Delta uses specific to electronics manufacturing

Electronics manufacturing relies on delta robots for the transport and handling of printed circuit boards (PCBs) and components, PCB assembly, and device assembly.

PCBs are layered with nonconductive substrates and copper layers. Circuit layouts are typically printed on the board with lithography; then the rest of the copper layer is chemically etched away. Nonconductive solder masks are then applied to prevent solder bridging between closely positioned components and copper traces. PCB assembly involves placing and then soldering through-hole or surface mount technology (SMT) components. Older PCBs only used through-hole components, but this is now uncommon. Through-hole components have leads inserted through holes in the board and are soldered on the opposite side for greater mechanical strength, but this extra process makes them more difficult to assemble. No wonder SMT components now dominate for smaller components; they’re much better suited to highly automated volume manufacturing. That said, some through-hole mounting is often still required for larger components such as capacitors, transformers, and connectors.

Figure 5: Electronics boards ride a conveyor through an assembly work cell. (Image source: Getty Images)

For both kinds of PCB component attachment, machine vision complementing a delta robot can check the component variation and orientation before installation on the board. For high throughput, the robotic pick-and-place head may be designed to process several components at a time. A robotic end effector may also apply solder paste, and yet another may apply heat to electrically connect the installed components. Otherwise, components may be attached by a wave-soldering technique … though machines for this are expensive and best suited to very high-volume manufacturing. Even costlier is how components too large for insertion machines are often manually assembled onto semiconductor boards. Solder may also need to be manually applied in difficult-to-reach locations between components.

For the latter, delta robots can replace manual operations to place larger components and solder between components.

Delta robots can also be far less costly and far easier to configure than cartesian-type pick-and-place machines. After all, the latter are large and heavy — similar to CNC machine tools. Cartesian systems are difficult to move, and after being moved can require costly and time-consuming recalibration. In contrast, delta robots are small and light enough to relocate fairly frequently. After setup in the new location, they simply run a simple self-calibration routine and then resume operation.

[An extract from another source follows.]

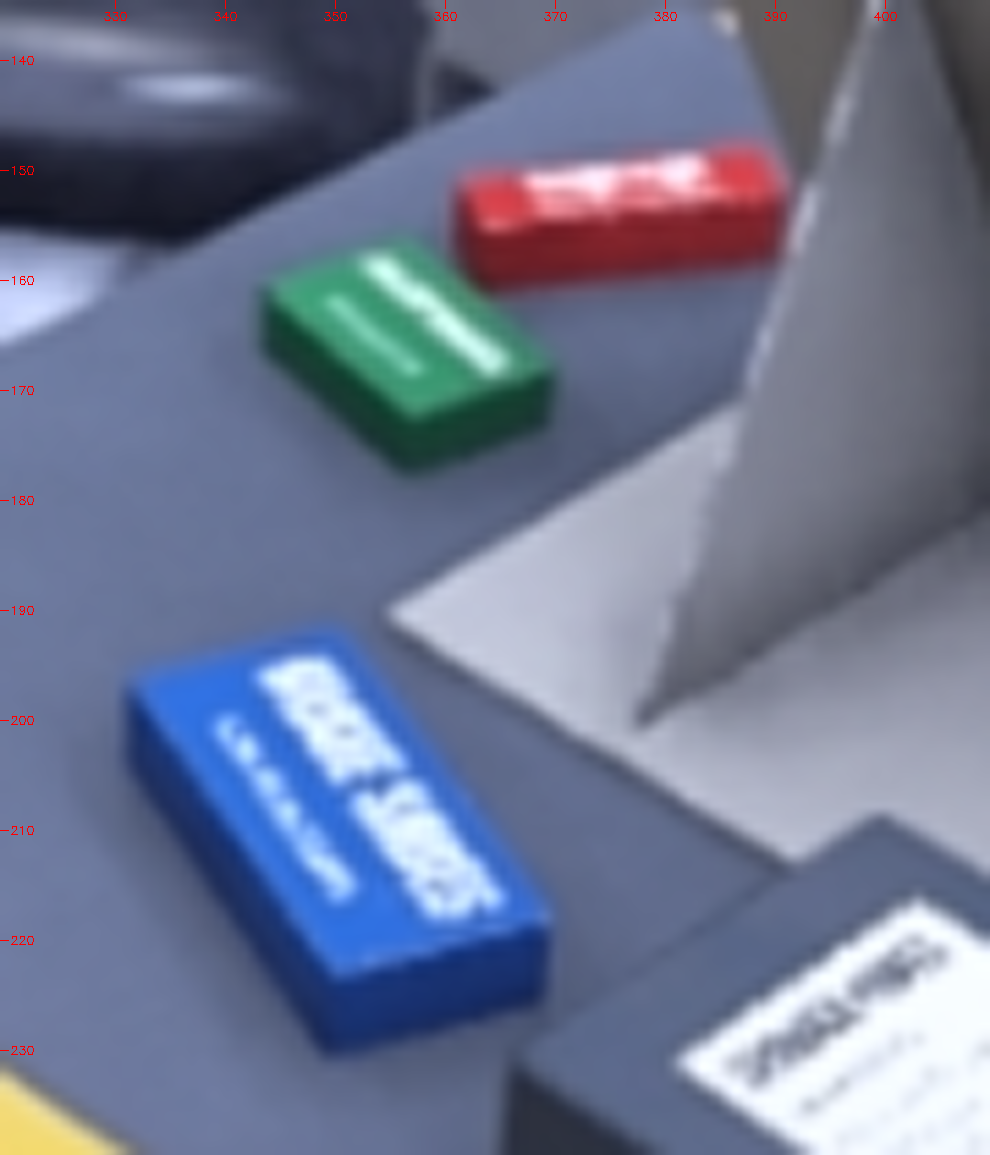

Figure 6: Some delta robots maneuver through five axes to orient objects of all types. The IRB 365 shown here can sort, feed, pick, reorient, and place 1-kg products at 120 picks per minute — satisfying the requirements of production facilities needing high throughput and efficiency. Commanded by a compact delta-robot controller called the OmniCore, the system offers performance motion control, digital connectivity, and more than a thousand programmed functions. (Image source: ABB)

Delta robot options abound. Codian Robotics specializes in only delta robots, in contrast with most industrial robot manufacturers that primarily produce articulated-arm robots. The supplier’s delta robots offer payloads of 1.5 to 125 kg to execute the assembly of tiny electronic parts to many designs far larger. A Mitsubishi Electric partnership pairs Codian delta robots with Mitsubishi controllers.

ABB’s delta robots are produced under the FlexPicker brand. The current model is the IRB 360, a delta robot with two auxiliary rotary axes in series at the end effector for five-axis motion. These robots are optimized for pick and place operations.

Fanuc produces delta robots in two ranges. The M-series includes small robots used for assembly of small parts (most commonly electronics) as well as larger robots. M-series robots are available in three, four, and five-axis configurations. The DR-3iB series robots are larger four-axis robots designed for picking and packing operations, with motion speeds of up to 5.5 m/sec and payloads up to 8 kg.

Conclusion

Delta robots provide affordable and flexible automation for electronics manufacturing. They often provide higher speed and more flexibility than other robotics and automated pick-and-place machines.